Mantelaffe

aus Tierdoku, der freien Wissensdatenbank

Mantelaffe

Systematik
Klasse: Säugetiere (Mammalia)
Unterklasse: Lebendgebärende Säugetiere (Theria)
Teilklasse: Höhere Säugetiere (Eutheria)
Ordnung: Primaten (Primates)
Familie: Meerkatzenverwandte (Cercopithecidae)
Unterfamilie: Schlank- und Stummelaffen (Colobinae)
Gattung: Schwarz-weiße Stummelaffen (Colobus)
Art: Mantelaffe
Wissenschaftlicher Name
Colobus guereza
Rüppell, 1835

IUCN-Status
Least Concern (LC) - IUCN

Der Mantelaffe (Colobus guereza), der auch Guereza genannt wird, zählt innerhalb der Familie der Meerkatzenverwandten (Cercopithecidae) zur Gattung der Schwarz-weißen Stummelaffen (Colobus).

Inhaltsverzeichnis

Beschreibung

Der Mantelaffe erreicht eine Körperlänge von 50 bis 70 cm.
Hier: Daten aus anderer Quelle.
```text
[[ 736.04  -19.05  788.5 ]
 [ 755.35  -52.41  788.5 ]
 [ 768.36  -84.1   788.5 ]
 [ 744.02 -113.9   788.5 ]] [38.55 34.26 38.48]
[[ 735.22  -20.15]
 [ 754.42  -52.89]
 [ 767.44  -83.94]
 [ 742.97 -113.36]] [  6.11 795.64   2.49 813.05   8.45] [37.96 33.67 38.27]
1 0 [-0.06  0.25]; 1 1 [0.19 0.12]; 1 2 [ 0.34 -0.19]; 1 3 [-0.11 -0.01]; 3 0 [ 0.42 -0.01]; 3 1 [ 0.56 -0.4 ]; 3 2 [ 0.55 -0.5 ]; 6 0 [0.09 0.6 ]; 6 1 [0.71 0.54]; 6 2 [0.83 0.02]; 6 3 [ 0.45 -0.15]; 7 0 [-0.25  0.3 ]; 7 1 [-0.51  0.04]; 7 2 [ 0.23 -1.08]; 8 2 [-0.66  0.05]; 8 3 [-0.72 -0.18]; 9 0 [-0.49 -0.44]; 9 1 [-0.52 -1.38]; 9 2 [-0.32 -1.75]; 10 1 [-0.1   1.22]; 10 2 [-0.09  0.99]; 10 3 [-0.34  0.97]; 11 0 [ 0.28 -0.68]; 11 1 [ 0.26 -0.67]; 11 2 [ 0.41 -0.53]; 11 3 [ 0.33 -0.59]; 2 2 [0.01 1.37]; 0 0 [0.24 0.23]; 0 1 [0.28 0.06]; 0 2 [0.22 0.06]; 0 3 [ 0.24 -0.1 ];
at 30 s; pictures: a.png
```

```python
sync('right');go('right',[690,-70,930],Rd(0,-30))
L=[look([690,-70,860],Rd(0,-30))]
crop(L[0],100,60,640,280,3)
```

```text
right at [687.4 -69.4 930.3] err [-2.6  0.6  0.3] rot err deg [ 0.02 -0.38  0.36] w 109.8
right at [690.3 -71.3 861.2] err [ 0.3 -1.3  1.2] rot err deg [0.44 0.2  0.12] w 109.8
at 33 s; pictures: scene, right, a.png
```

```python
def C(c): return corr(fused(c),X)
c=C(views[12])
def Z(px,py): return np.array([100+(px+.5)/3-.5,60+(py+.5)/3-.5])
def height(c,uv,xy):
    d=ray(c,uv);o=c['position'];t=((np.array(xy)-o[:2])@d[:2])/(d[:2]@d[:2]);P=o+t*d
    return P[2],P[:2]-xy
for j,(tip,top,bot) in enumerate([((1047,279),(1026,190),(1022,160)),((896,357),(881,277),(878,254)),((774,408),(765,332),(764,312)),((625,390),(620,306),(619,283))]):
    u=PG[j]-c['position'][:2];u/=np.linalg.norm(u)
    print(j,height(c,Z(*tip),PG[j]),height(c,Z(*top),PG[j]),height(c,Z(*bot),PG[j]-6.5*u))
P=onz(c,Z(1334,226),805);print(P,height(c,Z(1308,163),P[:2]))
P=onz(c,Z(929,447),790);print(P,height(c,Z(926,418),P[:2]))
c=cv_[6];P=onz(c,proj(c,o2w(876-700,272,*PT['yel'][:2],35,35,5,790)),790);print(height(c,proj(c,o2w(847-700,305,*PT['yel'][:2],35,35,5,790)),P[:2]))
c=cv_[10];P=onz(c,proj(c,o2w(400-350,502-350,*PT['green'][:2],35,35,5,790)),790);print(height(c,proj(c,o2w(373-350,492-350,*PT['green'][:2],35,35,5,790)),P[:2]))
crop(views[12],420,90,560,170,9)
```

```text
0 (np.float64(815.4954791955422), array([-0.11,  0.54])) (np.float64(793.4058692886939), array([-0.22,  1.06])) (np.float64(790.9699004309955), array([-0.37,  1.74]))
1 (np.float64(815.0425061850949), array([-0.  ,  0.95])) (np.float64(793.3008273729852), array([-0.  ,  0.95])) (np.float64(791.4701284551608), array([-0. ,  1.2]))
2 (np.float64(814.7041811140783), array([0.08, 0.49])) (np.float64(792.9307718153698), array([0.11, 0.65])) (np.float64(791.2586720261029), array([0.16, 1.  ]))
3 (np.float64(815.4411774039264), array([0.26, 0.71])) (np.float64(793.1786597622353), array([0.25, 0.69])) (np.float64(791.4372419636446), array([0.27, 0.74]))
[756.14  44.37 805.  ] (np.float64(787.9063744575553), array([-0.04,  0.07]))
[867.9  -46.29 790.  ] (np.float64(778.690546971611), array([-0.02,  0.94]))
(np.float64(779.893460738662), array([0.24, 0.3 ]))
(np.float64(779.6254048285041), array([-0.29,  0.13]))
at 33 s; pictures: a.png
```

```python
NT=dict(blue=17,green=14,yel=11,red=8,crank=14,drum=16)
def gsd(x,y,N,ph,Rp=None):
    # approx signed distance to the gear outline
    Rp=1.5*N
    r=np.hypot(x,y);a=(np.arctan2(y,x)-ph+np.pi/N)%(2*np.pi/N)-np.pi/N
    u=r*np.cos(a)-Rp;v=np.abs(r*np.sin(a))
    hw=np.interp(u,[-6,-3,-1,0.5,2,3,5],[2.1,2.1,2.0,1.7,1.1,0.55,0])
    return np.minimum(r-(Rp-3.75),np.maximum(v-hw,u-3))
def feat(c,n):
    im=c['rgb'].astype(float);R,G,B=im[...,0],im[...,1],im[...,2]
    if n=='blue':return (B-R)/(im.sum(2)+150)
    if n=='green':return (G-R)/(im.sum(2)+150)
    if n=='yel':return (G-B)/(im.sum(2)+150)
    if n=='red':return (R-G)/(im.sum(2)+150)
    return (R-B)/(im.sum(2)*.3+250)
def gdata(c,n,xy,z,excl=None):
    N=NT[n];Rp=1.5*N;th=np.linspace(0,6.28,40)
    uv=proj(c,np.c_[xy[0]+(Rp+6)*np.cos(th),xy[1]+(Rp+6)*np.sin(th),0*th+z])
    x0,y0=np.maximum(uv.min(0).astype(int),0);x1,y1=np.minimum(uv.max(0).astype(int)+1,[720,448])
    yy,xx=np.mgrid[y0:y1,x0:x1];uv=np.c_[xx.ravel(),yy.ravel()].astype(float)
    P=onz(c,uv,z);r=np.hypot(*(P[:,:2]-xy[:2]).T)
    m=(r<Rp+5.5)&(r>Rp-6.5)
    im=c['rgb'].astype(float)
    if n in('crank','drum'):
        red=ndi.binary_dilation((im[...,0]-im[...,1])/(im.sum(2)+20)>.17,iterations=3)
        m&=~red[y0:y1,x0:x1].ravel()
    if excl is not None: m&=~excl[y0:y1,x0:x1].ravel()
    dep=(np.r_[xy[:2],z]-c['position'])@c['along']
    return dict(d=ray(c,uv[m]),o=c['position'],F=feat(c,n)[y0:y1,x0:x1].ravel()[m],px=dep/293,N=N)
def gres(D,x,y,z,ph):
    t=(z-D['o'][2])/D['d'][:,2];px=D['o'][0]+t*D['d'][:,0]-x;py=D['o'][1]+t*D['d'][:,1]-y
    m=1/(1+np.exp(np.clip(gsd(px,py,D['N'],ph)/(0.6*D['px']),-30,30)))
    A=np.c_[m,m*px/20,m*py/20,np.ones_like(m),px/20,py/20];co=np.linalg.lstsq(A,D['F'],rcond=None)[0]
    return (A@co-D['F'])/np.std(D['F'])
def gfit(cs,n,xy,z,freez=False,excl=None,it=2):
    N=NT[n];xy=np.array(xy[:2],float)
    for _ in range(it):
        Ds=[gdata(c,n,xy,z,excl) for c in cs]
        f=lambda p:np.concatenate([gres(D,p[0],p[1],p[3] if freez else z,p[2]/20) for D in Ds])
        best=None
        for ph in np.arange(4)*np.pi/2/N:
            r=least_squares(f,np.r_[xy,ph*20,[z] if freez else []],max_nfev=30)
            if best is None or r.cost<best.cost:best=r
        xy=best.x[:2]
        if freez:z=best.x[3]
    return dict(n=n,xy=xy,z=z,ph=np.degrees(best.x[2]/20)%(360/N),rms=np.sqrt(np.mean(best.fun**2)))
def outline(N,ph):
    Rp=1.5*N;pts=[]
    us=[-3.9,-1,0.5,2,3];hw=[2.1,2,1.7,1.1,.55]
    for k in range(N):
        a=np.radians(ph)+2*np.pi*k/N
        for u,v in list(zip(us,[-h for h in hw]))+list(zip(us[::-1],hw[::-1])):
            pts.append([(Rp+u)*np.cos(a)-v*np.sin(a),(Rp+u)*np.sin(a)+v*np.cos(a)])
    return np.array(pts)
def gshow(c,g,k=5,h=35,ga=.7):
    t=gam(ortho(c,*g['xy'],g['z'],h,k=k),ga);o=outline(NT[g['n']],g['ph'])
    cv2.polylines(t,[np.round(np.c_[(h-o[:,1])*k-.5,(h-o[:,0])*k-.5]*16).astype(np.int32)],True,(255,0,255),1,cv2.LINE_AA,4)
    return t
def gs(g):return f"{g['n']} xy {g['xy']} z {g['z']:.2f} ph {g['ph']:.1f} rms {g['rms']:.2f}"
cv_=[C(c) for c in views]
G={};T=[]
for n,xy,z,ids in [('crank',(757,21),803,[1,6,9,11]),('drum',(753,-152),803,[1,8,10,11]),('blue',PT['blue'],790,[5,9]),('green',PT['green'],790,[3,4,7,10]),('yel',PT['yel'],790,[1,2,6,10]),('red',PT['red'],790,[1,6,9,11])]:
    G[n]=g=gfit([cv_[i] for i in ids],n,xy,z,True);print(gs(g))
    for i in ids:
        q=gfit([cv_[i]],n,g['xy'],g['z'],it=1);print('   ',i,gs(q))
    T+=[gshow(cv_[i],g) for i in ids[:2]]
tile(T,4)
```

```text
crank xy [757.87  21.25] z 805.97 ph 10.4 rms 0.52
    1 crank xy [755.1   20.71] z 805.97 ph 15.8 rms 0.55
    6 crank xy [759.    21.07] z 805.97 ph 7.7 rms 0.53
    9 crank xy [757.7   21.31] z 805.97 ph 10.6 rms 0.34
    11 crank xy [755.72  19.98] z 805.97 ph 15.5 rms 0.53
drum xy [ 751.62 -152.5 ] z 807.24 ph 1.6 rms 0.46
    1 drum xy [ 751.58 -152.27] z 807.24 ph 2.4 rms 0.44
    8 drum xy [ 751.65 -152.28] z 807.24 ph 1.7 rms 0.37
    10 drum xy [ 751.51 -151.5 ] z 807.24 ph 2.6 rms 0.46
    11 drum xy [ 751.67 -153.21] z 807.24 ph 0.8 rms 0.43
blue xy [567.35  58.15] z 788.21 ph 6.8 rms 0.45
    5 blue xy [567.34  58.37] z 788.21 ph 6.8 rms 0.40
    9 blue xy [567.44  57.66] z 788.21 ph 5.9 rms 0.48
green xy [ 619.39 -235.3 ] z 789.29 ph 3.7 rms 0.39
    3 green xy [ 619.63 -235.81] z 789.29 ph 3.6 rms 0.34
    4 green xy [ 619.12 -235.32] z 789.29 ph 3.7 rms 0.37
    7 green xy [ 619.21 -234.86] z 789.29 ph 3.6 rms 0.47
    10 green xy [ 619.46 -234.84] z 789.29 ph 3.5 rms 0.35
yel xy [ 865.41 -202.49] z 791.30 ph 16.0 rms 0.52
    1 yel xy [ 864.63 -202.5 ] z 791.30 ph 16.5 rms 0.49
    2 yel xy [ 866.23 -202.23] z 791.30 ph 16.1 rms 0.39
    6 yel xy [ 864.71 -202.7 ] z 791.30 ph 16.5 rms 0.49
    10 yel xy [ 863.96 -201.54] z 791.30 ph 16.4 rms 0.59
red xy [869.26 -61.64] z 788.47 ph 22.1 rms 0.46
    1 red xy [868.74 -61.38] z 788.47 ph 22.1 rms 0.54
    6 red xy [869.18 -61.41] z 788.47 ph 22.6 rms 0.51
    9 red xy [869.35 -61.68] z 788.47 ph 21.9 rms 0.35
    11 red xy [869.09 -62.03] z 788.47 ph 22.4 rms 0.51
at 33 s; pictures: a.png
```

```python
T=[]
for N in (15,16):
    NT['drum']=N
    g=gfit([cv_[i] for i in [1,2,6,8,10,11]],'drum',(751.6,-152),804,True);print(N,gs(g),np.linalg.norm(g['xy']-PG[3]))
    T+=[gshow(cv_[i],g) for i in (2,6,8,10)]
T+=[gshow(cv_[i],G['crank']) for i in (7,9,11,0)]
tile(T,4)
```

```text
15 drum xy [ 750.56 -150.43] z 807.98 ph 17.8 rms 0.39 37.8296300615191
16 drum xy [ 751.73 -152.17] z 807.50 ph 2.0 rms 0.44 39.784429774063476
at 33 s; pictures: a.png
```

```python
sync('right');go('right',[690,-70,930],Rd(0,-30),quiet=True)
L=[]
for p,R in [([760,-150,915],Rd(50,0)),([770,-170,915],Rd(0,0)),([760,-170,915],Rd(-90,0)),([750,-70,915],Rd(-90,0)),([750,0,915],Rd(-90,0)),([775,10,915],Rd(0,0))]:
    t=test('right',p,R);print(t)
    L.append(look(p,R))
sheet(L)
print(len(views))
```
Hinzu kommt noch der sehr lange Schwanz, der je nach Geschlecht eine Länge von 50 bis 90 cm erreichen kann. Das Gewicht beträgt zwischen sieben und vierzehn Kg. Insgesamt bleiben Weibchen deutlich kleiner und leichter als Männchen. Das Fell weist eine schwarze Grundfärbung auf, die bei Lichteinstrahlung glänzend wirkt. Das Gesicht des Mantelaffen ist weiß umrandet. Der Schopf ist schwarz, ebenso der Bereich um Augen und Nase. Der lange Schwanz weist am Ende eine weiße Quaste auf. Auf dem Rücken hat er eine lange weiße Mähne, die eine U-Form aufweist.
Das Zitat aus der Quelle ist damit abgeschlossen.